VESTAVIA HILLS, Alabama. – A 71-year-old man fatally shot two elderly people and injured a third with a handgun during a potluck dinner at an Alabama church where he occasionally attended services, the city said Friday. police.
The suspect was subdued and held by an event attendee until police arrived Thursday evening, sparing the congregation further violence at St. Stephen’s Episcopal Church in the Birmingham suburb of Vestavia Hills, said police captain Shane Ware.
“It was extremely critical in saving lives,” Ware told a news conference. “The person who subdued the suspect, in my opinion, was a hero.”
Ware did not give a motive for the shooting. He also did not identify the suspect, whom police took into custody at the church. He said the man’s name was withheld until prosecutors formally charged him with capital murder.
Walter Rainey, 84, from nearby Irondale, was killed in church and Sarah Yeager, 75, from Pelham died after being taken to hospital. The third victim, an 84-year-old woman, remained hospitalized, Ware said.
He said the suspect and the three victims were all white.
The event was a “Boomers Potluck” gathering inside the church, according to posts posted on the church’s Facebook page by pastor Reverend John Burruss. He said he was in Greece on a pilgrimage with a group of members and was trying to get back to Alabama.
Police are still trying to determine the shooter’s motive, Ware said. He said the suspect had previously attended church services.
Vestavia Hills Mayor Ashley Curry praised the police response, saying officers “handled this crisis in an exemplary manner”. He said his “close-knit, resilient and loving community” of 39,000 people had been rocked by “this senseless act of violence”.

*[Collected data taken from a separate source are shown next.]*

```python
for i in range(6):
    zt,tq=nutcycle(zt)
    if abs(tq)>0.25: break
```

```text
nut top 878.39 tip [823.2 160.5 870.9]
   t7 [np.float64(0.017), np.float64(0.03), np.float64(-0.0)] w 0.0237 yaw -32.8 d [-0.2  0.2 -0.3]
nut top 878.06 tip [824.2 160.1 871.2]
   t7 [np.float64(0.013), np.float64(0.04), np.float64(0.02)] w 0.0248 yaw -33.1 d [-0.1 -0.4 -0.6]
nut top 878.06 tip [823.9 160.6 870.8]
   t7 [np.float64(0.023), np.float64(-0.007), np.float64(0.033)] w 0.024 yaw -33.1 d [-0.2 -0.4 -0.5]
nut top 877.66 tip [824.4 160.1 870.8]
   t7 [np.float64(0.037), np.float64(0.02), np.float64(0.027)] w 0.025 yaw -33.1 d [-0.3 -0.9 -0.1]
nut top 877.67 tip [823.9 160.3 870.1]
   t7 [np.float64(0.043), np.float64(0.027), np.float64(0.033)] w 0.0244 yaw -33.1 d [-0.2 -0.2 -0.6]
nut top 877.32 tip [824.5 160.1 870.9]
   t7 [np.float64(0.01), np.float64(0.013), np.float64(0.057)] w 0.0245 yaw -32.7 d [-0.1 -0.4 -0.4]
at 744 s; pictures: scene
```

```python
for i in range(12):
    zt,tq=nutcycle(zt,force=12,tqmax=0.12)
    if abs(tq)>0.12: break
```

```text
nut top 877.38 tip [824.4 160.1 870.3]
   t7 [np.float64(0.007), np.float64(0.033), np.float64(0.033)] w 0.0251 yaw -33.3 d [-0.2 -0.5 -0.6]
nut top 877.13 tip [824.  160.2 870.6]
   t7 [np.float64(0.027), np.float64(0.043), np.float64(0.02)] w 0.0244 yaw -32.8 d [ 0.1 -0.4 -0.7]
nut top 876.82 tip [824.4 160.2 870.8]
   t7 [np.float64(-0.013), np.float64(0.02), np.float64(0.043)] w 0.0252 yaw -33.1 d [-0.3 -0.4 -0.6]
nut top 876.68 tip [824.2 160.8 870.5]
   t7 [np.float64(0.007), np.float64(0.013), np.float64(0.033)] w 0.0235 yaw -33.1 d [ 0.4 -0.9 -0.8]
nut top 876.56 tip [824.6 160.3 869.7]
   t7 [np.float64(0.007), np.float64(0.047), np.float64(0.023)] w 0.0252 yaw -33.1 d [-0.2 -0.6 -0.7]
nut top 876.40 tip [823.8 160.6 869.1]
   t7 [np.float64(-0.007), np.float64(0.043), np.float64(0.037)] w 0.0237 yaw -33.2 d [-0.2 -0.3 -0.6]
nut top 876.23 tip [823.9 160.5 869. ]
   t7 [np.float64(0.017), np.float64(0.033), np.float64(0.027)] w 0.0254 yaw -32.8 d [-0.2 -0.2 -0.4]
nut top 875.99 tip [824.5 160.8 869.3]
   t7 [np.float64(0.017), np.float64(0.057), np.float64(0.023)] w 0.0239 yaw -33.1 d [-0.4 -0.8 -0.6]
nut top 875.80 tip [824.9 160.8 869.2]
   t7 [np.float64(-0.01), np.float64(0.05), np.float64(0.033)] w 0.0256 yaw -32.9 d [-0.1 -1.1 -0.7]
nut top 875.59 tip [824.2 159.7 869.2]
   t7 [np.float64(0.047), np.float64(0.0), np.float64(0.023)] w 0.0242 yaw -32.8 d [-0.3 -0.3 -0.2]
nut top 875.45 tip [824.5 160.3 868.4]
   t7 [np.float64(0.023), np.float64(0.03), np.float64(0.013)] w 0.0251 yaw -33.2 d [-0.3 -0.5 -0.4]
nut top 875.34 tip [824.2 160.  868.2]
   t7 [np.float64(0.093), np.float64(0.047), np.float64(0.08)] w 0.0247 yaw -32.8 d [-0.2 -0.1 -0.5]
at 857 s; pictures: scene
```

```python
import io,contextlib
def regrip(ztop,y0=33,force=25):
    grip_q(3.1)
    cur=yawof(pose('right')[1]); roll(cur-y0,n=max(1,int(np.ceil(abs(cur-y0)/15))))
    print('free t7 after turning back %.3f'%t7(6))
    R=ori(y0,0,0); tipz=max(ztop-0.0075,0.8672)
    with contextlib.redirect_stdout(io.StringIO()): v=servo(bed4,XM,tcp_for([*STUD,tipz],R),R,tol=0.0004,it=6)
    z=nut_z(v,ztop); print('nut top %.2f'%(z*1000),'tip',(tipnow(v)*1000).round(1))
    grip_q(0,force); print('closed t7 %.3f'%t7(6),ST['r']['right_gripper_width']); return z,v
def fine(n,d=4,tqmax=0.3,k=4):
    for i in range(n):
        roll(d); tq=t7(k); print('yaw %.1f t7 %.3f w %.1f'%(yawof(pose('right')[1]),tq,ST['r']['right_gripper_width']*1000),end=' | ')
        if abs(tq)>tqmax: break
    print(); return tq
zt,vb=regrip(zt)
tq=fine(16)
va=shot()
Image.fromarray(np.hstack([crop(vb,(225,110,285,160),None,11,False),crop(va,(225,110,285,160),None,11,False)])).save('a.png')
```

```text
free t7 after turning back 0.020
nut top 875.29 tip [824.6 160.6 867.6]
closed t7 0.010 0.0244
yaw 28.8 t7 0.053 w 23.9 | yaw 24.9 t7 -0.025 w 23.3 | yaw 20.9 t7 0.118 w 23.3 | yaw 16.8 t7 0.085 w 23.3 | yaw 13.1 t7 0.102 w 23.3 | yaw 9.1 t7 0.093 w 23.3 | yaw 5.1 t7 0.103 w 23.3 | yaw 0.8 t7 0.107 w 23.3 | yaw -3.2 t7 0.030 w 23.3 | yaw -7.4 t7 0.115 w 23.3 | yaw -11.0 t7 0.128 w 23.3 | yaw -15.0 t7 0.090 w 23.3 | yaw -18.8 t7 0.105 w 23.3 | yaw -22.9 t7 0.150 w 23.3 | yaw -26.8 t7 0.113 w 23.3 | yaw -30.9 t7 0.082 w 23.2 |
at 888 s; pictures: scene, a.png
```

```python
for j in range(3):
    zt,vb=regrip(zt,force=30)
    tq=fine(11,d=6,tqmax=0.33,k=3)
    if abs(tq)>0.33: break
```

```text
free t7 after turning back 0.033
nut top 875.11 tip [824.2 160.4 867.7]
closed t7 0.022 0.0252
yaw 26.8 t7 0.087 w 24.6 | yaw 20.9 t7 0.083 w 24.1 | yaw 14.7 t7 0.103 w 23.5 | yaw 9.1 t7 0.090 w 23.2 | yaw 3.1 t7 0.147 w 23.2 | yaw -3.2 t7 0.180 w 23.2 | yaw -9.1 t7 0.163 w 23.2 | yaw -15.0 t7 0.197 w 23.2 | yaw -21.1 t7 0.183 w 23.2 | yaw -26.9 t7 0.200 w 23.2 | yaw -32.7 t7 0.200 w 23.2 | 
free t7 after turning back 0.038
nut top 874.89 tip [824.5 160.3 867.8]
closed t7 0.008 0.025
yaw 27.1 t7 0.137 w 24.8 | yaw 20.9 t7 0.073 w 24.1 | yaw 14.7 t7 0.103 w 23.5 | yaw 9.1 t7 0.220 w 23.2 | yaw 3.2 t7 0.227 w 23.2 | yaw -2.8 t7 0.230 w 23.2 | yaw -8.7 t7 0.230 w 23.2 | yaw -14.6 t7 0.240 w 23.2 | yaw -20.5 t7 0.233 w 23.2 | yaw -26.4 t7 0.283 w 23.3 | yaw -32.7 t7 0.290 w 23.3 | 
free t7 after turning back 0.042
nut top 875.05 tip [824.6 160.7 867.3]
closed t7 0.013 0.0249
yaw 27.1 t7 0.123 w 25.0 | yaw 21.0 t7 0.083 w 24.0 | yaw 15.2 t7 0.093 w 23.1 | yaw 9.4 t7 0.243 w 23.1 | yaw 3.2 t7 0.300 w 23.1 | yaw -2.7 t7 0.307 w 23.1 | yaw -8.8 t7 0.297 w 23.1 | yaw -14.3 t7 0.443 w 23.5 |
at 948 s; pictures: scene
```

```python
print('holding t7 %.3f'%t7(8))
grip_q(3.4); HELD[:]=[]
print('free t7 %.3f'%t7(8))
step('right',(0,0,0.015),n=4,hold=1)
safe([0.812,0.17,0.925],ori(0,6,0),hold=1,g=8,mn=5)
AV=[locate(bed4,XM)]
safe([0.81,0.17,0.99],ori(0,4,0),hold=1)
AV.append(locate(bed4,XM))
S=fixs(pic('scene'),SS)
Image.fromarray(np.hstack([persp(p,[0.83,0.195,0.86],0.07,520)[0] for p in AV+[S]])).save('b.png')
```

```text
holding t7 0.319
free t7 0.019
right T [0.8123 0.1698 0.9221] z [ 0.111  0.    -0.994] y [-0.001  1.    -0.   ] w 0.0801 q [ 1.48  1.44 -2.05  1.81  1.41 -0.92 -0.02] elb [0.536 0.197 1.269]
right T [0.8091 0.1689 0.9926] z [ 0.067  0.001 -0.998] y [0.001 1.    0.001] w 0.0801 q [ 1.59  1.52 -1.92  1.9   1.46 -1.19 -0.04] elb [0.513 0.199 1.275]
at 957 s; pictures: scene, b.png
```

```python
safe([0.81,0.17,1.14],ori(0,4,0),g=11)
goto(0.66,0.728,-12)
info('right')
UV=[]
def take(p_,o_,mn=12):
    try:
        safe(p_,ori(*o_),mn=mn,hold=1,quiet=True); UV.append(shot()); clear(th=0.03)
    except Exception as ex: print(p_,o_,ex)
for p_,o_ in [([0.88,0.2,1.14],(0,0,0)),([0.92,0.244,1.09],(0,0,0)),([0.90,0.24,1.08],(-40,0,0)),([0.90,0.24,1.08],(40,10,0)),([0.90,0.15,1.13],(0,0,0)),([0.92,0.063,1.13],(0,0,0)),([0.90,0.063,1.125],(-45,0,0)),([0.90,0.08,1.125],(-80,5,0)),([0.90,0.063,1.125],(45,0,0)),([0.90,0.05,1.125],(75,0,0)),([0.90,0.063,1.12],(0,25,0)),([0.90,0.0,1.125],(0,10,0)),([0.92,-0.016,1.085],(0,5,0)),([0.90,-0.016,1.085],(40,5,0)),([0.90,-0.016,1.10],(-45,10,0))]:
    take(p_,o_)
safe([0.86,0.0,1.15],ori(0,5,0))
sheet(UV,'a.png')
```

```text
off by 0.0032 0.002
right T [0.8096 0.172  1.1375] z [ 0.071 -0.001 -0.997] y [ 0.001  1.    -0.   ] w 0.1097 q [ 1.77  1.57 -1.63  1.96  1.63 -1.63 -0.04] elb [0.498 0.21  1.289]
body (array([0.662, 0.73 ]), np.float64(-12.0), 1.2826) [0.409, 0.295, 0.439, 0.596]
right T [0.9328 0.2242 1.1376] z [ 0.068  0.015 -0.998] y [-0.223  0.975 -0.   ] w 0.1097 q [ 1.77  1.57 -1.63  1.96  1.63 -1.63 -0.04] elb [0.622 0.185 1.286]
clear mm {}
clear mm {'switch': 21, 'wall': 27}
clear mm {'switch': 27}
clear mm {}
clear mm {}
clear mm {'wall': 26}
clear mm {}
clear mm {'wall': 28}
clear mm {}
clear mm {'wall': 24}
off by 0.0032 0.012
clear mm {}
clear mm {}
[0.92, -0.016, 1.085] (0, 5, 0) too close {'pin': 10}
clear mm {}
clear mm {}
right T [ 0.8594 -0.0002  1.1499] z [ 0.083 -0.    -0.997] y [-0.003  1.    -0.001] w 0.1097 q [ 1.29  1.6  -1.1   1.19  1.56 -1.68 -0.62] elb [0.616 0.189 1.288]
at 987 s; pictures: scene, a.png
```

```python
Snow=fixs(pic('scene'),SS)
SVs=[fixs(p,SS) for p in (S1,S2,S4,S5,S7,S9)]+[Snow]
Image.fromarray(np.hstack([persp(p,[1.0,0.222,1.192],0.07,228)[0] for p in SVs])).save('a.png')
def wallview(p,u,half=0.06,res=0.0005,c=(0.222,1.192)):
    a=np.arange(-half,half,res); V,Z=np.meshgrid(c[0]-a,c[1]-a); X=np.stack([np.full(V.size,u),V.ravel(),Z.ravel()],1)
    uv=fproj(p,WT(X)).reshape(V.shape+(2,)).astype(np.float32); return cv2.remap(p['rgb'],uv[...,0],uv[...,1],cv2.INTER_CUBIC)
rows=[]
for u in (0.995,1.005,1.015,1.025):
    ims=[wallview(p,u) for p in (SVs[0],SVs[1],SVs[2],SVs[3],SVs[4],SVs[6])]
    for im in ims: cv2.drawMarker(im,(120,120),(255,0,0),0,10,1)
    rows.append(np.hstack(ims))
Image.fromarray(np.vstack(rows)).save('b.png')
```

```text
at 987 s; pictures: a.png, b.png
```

The Reverend Rebecca Bridges, associate rector of the church, led an online prayer service on the church’s Facebook page on Friday morning. She prayed not only for the victims and church members who witnessed the shooting, but also “for the person who carried out the shooting.”
“We pray that you will work in this person’s heart,” Bridges said. “And we pray that you will help us forgive.”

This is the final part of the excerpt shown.